If Ardry End didn’t resemble Hampton Court, Mr. Peebles, the gardener, thought its grounds certainly extensive enough to be compared favorably with Hatsfield House. Peebles was applauded in all of his attempts to turn Ardry End into a showplace by Lady Ardry. These two got on like a team of old dray horses, pulling imaginary loads of ornamental and exotic plants through the grounds, to shape, form, and re-form these green expanses which Melrose only wanted to leave to the pleasures of wind and weather. His aunt plumped for views and vistas and coups d’oeil, perhaps the surprise of a miniature Pantheon across the lake, its Corinthian columns blinding white in the sun. Left to Aunt Agatha and Mr. Peebles, his natural lawns and woods would have been strangled with knot gardens and stylized patterns drawn in clipped dwarf box, privet, thorn, and yew. Peebles, seconded by his aunt, had been victorious in the one lily pond enclosed in a clipped yew hedge, with a small, discreet fountain at the center. The gardener had tried to sneak lead fish into the bottom of the pond, but Melrose made him remove them. To make amends for the lead fish, Melrose had agreed to two real swans and a family of ducks for the lake. But the swans and the pond were his only concession. Lady Ardry and Mr. Peebles would have spelled out the Mountardry-Plant name on the front lawn in flowering plants, like a municipal building.
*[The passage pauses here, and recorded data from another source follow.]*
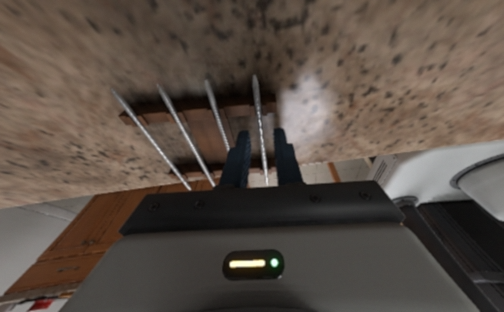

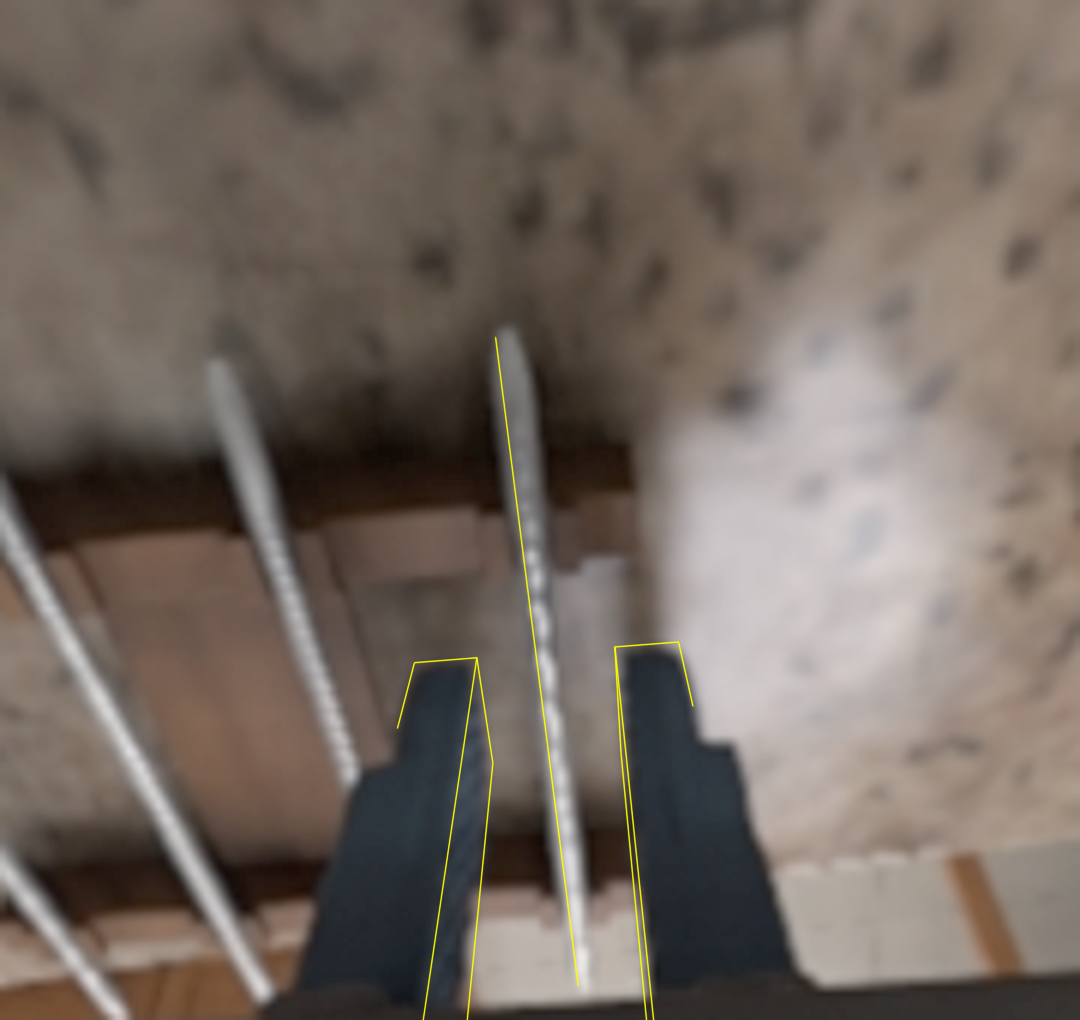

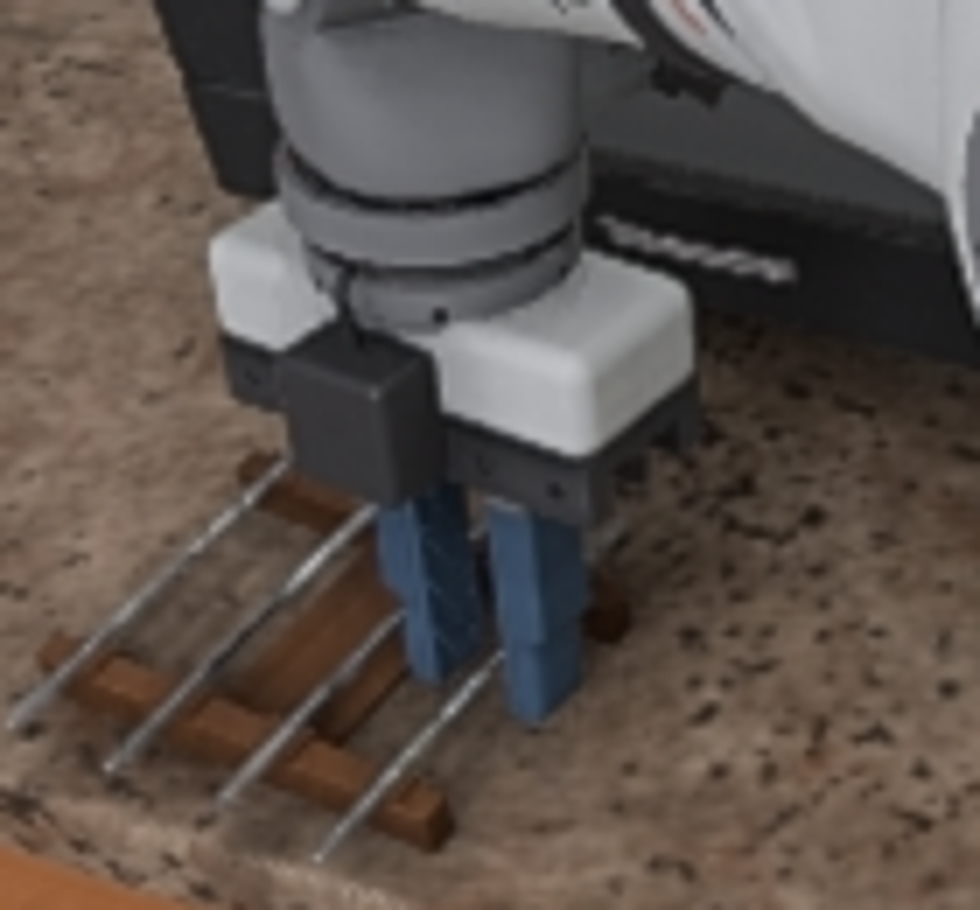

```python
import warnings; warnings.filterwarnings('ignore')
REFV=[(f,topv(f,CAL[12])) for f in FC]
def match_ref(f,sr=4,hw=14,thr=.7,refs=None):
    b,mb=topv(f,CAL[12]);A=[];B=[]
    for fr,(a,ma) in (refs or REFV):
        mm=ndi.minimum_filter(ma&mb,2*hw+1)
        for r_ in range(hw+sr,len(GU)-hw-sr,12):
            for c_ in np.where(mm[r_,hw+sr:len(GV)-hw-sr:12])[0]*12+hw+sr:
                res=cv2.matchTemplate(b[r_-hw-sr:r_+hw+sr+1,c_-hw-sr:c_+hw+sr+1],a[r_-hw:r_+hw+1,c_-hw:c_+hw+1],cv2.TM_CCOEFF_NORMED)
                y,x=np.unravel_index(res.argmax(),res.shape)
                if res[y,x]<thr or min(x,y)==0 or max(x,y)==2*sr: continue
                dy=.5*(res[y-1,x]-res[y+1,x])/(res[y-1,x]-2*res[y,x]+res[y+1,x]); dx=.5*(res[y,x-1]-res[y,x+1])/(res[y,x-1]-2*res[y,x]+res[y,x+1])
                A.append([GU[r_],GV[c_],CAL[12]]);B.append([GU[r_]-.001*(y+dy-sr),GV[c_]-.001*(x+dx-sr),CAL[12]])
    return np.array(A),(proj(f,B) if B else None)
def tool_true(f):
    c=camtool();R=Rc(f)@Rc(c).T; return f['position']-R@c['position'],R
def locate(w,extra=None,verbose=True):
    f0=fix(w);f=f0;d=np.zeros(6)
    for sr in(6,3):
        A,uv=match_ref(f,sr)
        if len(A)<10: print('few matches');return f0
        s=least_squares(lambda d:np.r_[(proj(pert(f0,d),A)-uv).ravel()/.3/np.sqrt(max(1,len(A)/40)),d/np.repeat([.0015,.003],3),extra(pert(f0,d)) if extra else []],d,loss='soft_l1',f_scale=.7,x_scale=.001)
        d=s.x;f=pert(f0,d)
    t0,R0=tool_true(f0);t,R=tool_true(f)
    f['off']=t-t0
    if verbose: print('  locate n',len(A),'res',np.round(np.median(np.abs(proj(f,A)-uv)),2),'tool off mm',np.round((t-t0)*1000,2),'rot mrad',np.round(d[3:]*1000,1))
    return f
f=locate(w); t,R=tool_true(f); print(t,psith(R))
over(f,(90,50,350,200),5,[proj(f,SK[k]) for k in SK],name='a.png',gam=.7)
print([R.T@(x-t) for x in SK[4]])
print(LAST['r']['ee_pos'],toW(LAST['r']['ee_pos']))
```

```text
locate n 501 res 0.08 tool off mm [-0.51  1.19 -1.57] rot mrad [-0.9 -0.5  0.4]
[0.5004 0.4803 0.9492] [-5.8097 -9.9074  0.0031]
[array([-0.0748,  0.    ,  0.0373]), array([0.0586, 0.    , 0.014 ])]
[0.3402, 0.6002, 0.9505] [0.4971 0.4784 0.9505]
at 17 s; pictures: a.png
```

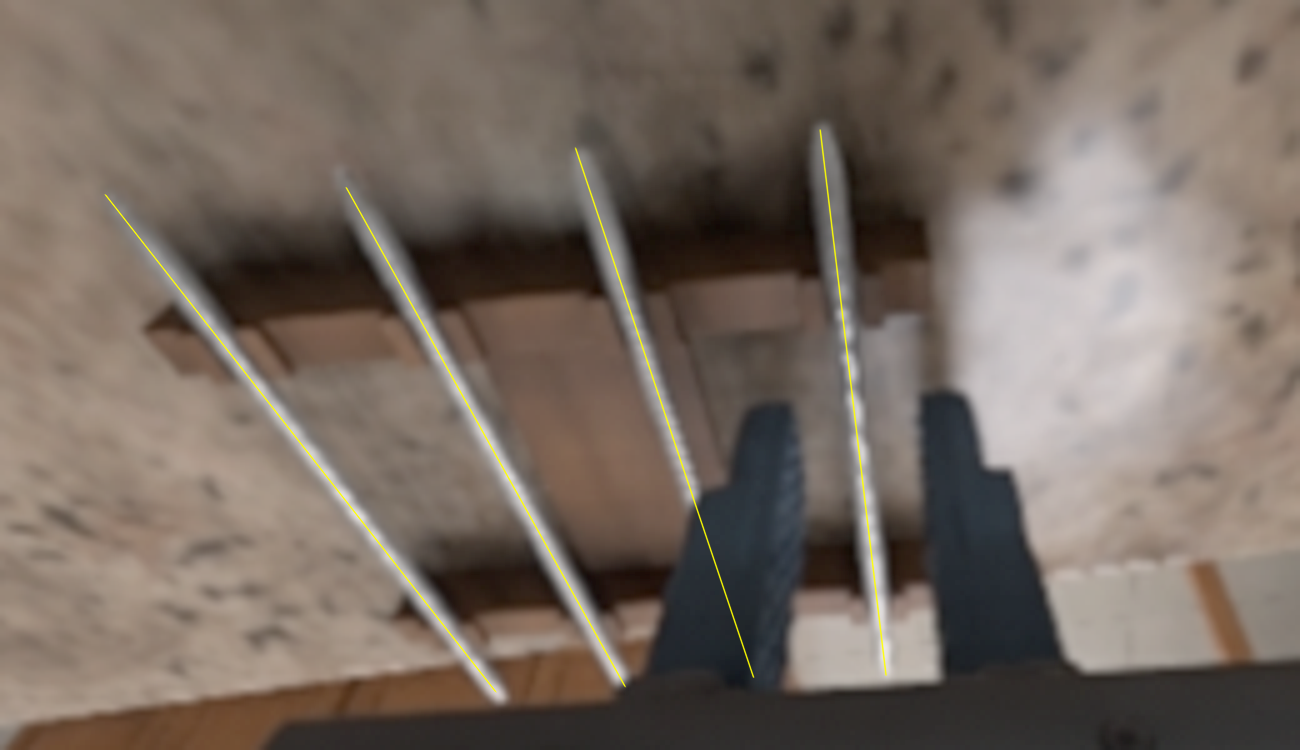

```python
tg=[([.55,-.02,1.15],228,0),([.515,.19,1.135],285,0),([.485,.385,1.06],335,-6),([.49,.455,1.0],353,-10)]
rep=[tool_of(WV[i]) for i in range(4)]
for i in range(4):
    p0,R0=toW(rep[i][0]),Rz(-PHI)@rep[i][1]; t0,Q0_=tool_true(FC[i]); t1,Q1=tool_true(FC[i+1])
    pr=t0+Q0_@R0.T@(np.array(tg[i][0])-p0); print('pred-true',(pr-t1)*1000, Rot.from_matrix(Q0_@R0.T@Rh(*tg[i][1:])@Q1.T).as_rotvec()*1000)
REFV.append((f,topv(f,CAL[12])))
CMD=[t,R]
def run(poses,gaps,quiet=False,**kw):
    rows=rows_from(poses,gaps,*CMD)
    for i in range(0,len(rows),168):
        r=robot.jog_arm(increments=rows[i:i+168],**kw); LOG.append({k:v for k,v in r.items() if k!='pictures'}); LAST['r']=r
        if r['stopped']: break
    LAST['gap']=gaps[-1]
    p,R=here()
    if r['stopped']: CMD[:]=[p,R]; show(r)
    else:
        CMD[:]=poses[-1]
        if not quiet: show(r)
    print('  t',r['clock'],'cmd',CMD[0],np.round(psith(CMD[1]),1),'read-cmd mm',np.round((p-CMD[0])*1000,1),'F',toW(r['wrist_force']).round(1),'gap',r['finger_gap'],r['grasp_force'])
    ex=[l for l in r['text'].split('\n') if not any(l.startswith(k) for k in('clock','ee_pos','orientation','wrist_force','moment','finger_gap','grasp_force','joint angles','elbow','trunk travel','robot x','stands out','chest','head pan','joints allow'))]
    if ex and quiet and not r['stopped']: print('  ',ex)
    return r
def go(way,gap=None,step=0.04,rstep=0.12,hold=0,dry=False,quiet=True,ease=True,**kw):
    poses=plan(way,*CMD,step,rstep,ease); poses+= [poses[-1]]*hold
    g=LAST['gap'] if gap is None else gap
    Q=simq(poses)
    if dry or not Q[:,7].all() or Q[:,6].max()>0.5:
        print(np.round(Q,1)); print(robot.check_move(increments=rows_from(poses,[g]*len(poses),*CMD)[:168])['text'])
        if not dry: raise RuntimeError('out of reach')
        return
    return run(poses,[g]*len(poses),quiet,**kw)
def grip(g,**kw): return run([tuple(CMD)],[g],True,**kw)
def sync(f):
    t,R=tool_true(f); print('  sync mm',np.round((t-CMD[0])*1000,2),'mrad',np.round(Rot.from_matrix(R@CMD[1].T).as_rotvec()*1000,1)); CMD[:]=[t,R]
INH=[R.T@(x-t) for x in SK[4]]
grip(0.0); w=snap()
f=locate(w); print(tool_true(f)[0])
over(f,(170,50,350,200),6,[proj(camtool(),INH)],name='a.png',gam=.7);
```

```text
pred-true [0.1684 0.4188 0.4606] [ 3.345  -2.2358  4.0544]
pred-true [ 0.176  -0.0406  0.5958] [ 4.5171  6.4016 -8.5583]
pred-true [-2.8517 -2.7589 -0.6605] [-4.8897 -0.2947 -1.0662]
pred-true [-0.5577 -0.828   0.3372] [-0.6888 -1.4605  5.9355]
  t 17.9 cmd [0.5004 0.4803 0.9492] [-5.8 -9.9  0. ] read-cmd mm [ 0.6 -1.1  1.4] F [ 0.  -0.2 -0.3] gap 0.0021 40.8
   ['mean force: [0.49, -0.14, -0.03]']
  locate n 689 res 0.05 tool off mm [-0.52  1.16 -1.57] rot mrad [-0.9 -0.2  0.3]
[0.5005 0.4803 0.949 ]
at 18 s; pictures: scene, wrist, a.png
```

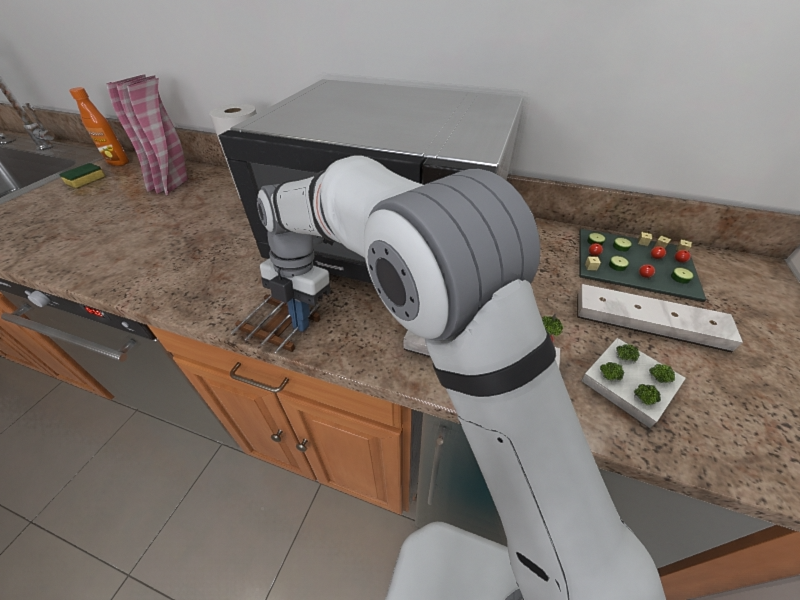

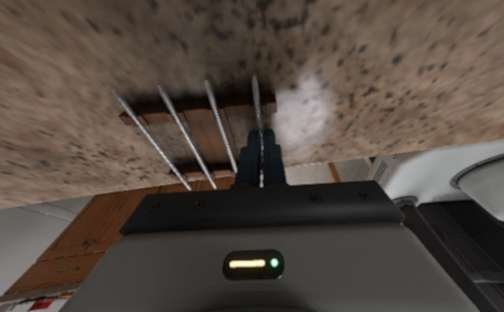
The door to Ardry End was opened by the butler, Ruthven. To say that Ruthven was of the old school was to put it very mildly. Plant speculated that every other manservant in England might have gone to school to Ruthven. Melrose could remember him from the time he was a tiny tot; Ruthven could be anywhere between fifty and a hundred—he had always looked the same to Melrose.

Plant had inherited Ruthven along with the portraits and stocks and Morris wallpapers, and during the course of their relationship, the master had done only one thing to upset the butler. Melrose had given up his title several years ago, after a few sessions in the House of Lords. It had nearly brought Ruthven to his bed. The news had been handed the butler one morning at breakfast, casually, like someone giving back the plate for more kippers: Oh, incidentally, Ruthven, it won’t be “my lord” any longer. And Ruthven had stood there, carved out of rock, his expression magnificently unchanged. I thought it inappropriate, you know, holding down a job, at the same time having that awkward title. Ruthven had merely bowed and held out the silver dish of buttered eggs circumscribed by plump sausages. And, anyway, I never have fancied taking my seat in the House of Lords. What a bloody bore that would be. As a sausage went plop on the plate, Ruthven begged to excuse himself, saying he felt a bit unwell.